Dimensional stability is a key property of wood that significantly affects its applications. The effect of an ultrasound pretreatment on poplar wood (Populous tomentosa) dimensional stability was examined. During the pretreatments, wood samples were immersed in distilled water and treated ultrasonically under three different powers and frequencies. The samples were then analyzed by Fourier transform infrared spectroscopy (FTIR) and X-ray diffraction (XRD). The chemical transformation of the cell-wall material was studied and then associated with the change of water absorption and the swelling coefficient. The results showed that the water absorption decreased after the ultrasonic pretreatment.
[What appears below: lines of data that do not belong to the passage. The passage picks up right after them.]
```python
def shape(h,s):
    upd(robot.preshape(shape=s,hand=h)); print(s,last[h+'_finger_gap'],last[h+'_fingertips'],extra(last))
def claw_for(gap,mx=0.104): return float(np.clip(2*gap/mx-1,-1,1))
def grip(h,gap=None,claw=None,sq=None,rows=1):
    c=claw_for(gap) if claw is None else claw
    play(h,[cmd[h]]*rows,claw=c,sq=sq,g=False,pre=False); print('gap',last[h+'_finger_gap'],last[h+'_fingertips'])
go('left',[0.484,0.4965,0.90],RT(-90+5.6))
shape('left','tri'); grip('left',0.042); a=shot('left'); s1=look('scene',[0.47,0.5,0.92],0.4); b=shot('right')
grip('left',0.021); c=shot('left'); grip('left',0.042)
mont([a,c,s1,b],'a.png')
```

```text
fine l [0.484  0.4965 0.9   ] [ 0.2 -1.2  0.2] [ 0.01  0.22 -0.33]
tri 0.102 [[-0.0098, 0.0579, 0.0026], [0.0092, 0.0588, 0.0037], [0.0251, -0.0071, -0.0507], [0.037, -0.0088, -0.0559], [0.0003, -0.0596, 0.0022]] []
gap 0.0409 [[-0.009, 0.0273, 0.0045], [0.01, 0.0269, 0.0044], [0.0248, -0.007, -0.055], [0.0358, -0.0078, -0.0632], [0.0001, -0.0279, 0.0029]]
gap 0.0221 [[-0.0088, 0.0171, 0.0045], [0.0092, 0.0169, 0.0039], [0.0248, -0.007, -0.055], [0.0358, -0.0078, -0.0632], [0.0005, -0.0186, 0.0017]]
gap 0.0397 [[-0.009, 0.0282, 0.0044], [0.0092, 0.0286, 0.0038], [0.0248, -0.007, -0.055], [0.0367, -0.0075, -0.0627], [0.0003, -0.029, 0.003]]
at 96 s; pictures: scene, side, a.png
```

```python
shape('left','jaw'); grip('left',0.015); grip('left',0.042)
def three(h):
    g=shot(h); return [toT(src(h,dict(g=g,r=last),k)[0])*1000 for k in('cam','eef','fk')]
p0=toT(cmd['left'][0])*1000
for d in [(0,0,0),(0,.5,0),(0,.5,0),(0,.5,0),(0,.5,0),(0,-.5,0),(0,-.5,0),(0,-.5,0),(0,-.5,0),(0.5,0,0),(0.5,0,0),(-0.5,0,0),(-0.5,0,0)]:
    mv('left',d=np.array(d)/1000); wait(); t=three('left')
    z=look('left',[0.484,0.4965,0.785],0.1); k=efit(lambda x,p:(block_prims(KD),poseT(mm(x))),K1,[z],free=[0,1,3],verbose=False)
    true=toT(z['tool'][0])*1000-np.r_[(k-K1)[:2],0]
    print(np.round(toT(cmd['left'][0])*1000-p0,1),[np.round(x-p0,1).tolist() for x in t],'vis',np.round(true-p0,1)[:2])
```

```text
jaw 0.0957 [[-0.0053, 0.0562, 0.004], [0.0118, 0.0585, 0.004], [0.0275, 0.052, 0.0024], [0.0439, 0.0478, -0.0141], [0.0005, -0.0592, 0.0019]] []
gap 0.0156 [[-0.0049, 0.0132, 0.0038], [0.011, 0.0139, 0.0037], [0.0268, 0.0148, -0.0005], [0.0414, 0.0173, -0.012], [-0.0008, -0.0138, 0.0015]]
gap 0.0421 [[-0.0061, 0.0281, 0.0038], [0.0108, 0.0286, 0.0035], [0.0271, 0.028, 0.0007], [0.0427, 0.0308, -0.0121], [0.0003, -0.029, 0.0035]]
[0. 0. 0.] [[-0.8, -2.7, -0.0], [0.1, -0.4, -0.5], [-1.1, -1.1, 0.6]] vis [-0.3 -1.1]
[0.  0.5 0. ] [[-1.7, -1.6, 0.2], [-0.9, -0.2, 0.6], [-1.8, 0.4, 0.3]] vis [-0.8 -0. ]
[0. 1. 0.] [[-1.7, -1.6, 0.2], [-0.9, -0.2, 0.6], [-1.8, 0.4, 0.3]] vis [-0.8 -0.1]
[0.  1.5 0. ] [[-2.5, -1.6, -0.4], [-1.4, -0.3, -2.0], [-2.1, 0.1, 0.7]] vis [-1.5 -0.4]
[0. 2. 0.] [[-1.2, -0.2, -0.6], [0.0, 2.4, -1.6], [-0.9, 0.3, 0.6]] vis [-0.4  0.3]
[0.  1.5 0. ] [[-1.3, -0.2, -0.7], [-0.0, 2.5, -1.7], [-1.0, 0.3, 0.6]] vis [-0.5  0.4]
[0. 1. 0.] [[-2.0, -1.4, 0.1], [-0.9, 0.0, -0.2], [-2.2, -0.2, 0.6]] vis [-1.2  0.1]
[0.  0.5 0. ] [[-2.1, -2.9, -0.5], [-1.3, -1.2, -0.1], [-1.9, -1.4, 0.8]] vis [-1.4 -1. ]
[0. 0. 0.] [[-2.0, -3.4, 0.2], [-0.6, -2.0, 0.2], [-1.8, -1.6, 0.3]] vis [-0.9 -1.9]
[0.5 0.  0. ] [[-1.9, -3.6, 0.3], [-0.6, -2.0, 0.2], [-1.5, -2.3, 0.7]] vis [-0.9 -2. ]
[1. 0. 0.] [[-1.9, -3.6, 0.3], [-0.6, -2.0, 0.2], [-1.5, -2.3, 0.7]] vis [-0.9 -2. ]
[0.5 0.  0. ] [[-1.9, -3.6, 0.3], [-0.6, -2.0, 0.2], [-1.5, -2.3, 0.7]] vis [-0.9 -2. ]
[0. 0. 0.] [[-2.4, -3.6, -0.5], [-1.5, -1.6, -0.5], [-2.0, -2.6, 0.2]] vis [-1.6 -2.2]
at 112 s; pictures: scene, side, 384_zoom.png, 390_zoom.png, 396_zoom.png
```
The axial and radial swelling coefficients of the pretreated samples decreased, while the tangential swelling coefficients increased. The volumetric swelling coefficient of pretreated specimens fluctuated near 4.48% (the volumetric swelling coefficient of untreated wood). Ultrasonic pretreatment increased the number of hydrophilic groups, such as the hydroxyl, acetyl, and uronic ester groups. Meanwhile, the pretreatment also increased the degree of crystallinity and reduced the available polar groups. These two factors together caused the change of the moisture absorption and the swelling coefficient of the pretreated wood. These conclusions suggest that the ultrasonic pretreatment is a promising method for further chemical modification of wood.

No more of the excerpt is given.